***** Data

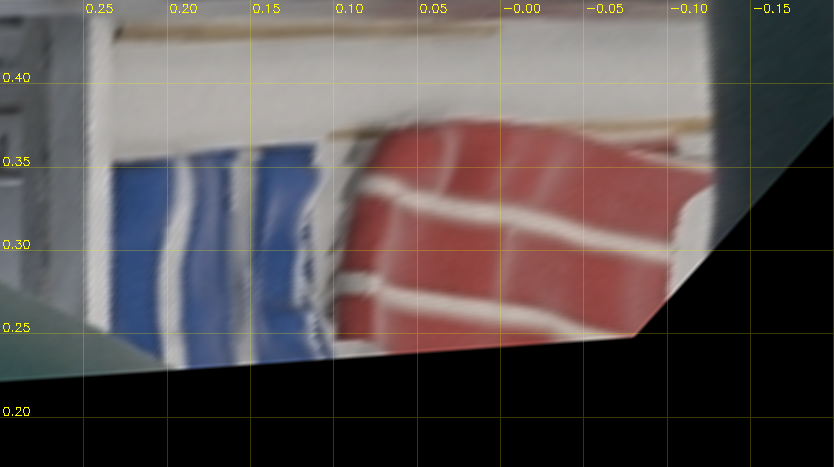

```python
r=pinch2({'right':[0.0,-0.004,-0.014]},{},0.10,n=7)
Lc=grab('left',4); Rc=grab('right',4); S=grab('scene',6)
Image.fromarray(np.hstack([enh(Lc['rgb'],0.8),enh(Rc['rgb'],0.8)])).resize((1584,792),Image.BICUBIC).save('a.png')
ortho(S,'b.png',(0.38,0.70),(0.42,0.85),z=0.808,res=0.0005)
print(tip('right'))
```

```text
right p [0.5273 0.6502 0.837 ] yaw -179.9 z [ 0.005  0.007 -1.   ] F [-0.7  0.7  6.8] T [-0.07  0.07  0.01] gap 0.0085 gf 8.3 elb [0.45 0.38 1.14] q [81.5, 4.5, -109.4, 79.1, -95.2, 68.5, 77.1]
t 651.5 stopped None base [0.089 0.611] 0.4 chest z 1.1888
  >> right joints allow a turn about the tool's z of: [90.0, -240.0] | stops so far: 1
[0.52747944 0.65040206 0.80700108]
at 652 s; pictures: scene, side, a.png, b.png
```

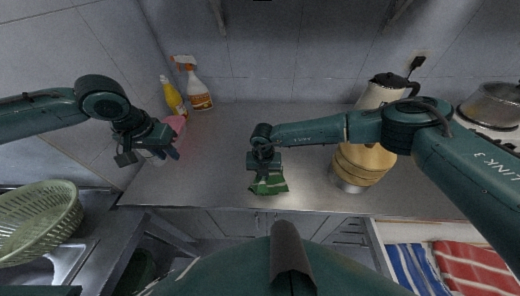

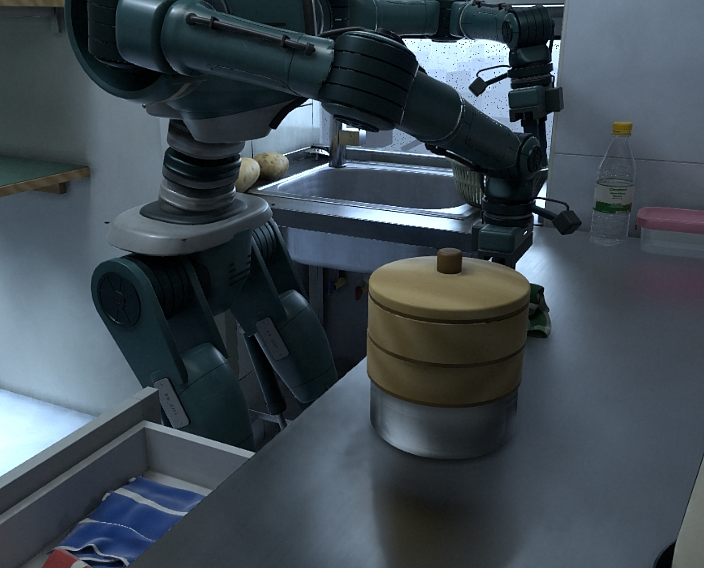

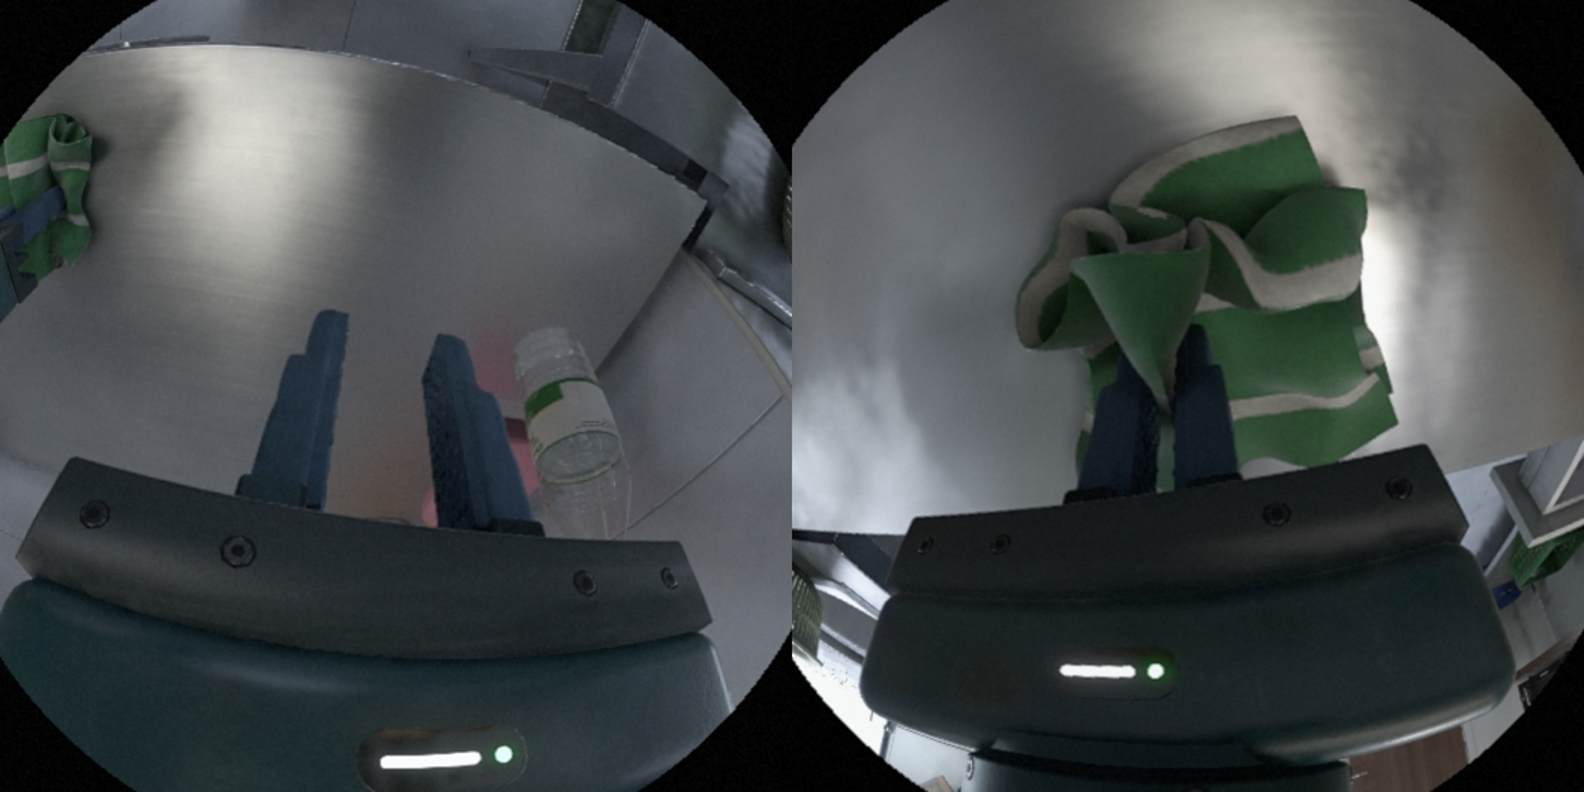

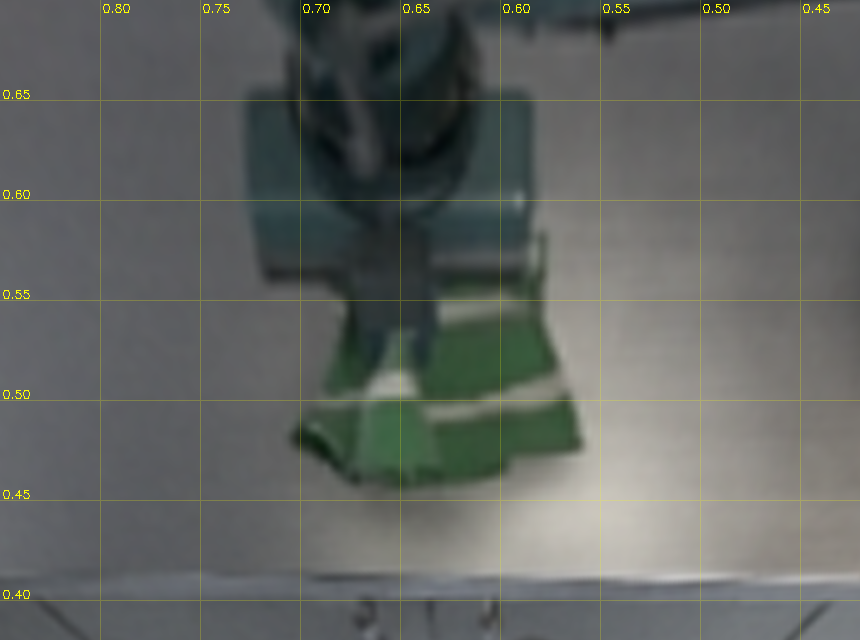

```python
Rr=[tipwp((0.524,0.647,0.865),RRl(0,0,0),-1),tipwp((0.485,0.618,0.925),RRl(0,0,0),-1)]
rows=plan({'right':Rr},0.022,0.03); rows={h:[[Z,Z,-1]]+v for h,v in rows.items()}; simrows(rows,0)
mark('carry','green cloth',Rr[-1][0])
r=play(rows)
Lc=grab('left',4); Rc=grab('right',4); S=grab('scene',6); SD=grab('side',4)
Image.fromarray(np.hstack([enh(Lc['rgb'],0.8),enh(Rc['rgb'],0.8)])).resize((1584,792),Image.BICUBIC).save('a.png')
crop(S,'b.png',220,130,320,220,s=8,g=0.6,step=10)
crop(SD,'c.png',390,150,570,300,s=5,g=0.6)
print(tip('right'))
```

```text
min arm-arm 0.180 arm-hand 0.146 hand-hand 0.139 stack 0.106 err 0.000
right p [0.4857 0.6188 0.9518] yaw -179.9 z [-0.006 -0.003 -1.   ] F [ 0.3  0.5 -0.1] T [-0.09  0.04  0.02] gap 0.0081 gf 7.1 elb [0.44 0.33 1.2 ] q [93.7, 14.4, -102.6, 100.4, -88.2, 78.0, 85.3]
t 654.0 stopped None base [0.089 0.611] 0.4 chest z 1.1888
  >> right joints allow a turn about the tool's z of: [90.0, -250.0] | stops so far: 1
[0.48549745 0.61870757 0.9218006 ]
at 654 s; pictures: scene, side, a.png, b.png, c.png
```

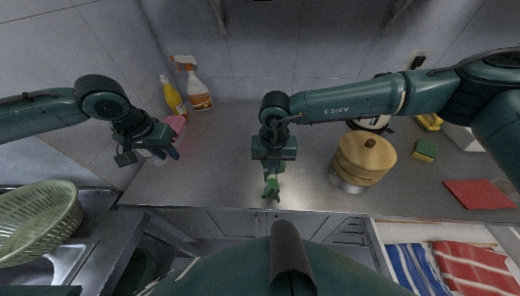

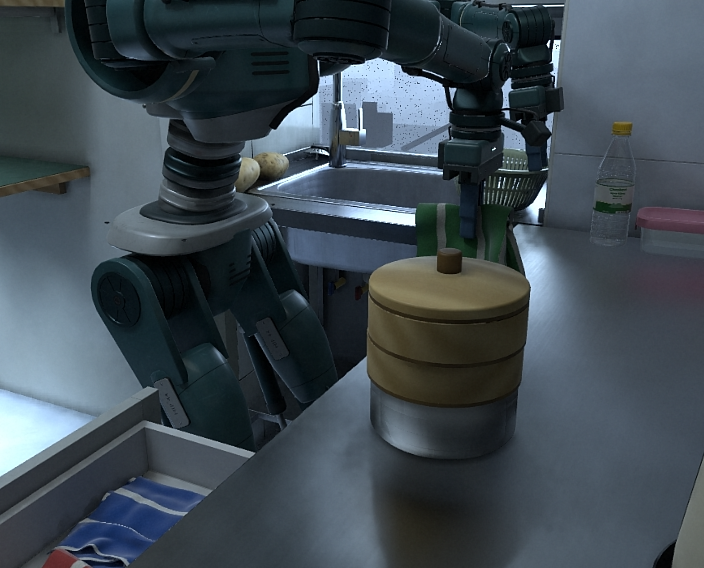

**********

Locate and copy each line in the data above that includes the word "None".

t 651.5 stopped None base [0.089 0.611] 0.4 chest z 1.1888
t 654.0 stopped None base [0.089 0.611] 0.4 chest z 1.1888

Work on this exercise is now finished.